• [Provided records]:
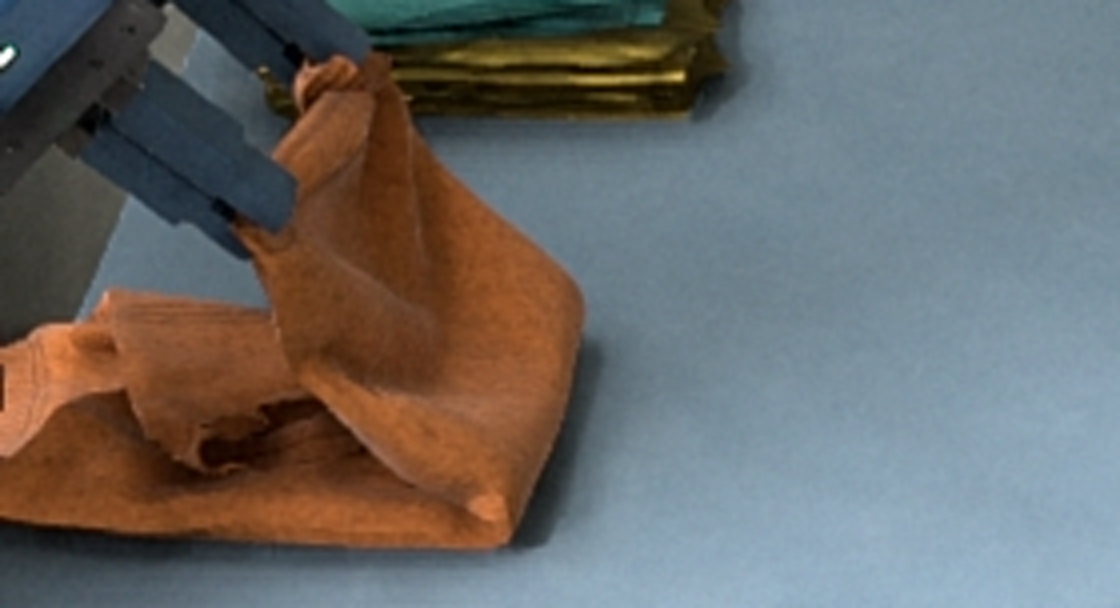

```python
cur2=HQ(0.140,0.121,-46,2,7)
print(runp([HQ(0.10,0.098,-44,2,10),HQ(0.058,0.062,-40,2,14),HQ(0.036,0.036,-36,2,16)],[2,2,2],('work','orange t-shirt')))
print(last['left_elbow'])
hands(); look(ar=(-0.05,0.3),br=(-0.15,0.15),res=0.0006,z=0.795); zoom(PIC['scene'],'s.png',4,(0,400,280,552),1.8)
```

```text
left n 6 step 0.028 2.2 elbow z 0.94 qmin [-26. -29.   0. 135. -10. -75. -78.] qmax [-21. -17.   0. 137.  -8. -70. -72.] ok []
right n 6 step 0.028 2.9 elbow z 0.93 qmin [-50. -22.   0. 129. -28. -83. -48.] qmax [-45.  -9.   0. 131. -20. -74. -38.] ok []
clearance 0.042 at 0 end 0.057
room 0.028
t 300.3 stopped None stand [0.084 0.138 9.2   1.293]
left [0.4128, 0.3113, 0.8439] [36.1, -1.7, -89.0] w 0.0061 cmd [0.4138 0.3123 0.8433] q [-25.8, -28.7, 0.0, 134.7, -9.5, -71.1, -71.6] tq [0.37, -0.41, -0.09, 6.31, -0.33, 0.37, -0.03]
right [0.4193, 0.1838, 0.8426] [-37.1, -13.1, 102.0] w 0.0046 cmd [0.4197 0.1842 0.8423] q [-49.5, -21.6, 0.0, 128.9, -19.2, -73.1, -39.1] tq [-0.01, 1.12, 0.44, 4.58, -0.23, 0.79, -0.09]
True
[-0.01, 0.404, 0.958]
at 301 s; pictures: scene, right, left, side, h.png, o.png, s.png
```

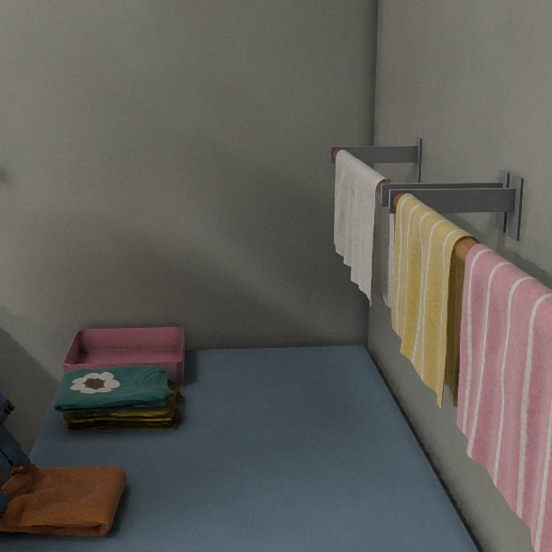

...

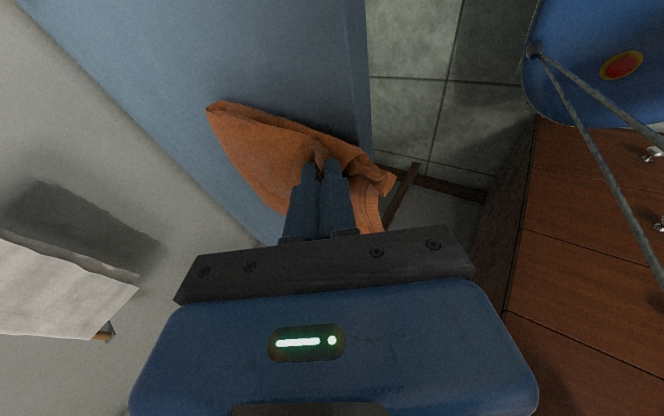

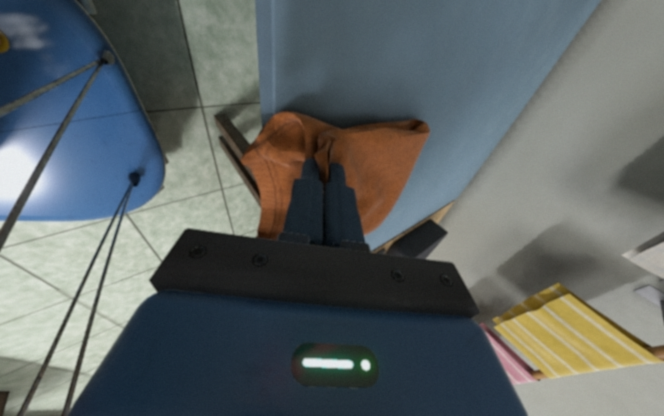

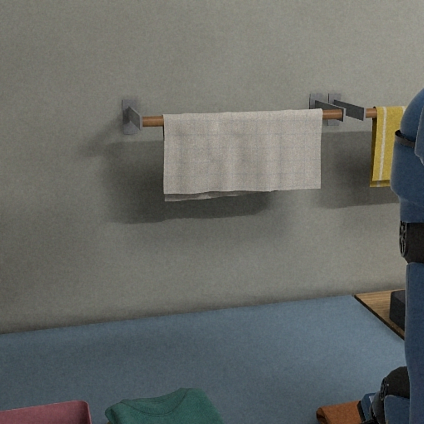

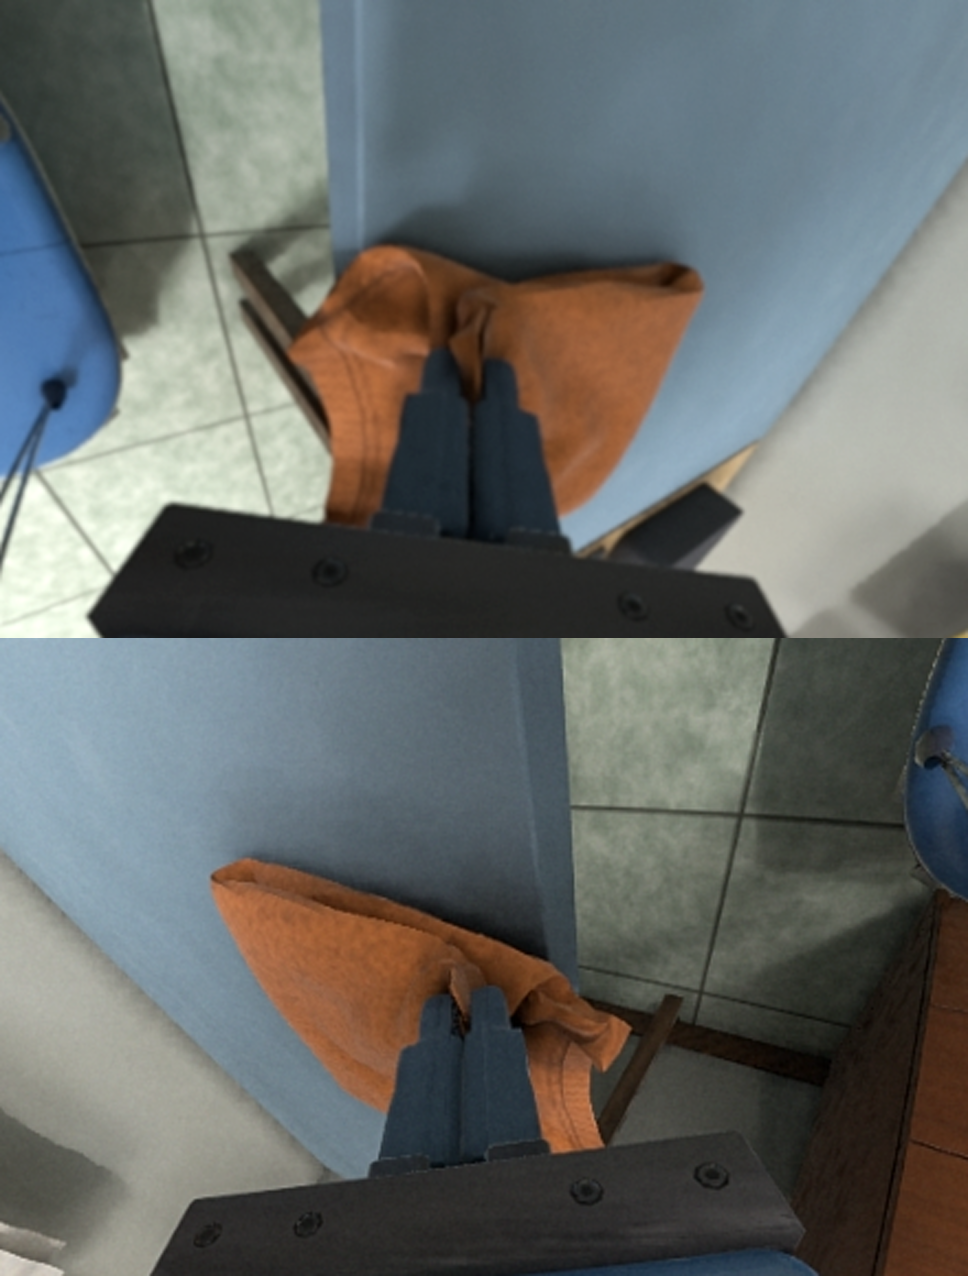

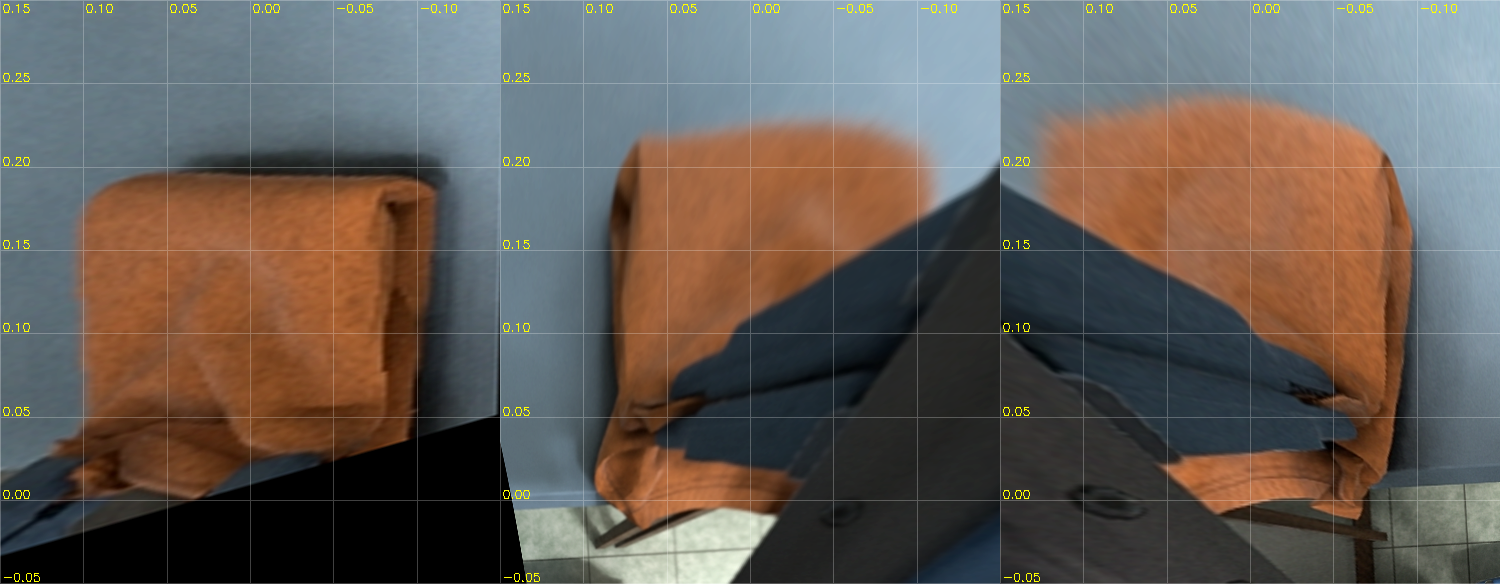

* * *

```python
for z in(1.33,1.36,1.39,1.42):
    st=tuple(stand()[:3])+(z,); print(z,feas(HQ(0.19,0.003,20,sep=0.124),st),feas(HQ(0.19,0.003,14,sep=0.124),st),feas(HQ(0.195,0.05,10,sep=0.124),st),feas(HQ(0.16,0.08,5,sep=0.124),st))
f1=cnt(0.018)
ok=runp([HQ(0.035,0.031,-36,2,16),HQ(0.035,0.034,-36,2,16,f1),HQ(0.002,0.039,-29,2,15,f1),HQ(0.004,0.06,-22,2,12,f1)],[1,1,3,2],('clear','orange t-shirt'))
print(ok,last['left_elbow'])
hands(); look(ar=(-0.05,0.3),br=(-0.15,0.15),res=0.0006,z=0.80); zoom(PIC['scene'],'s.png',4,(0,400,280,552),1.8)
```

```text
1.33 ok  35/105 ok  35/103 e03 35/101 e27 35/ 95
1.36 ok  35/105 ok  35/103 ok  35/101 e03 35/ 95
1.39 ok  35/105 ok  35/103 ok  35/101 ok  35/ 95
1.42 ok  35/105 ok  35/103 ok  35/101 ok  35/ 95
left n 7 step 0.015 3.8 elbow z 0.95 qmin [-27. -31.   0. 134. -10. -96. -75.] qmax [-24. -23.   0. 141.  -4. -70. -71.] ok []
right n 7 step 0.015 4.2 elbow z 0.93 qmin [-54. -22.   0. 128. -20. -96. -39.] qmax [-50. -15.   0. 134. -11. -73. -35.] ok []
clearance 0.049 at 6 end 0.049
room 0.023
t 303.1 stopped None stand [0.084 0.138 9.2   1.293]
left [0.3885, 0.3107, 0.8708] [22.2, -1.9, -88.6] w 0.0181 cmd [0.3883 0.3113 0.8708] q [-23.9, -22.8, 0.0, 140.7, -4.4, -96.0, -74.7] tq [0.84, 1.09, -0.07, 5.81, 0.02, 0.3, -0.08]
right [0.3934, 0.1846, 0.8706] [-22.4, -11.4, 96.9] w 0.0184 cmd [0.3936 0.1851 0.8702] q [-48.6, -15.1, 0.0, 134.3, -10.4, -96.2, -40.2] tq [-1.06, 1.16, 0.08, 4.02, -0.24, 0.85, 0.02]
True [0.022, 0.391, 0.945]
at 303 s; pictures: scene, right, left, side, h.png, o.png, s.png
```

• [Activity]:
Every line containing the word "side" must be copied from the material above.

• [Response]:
at 301 s; pictures: scene, right, left, side, h.png, o.png, s.png
at 303 s; pictures: scene, right, left, side, h.png, o.png, s.png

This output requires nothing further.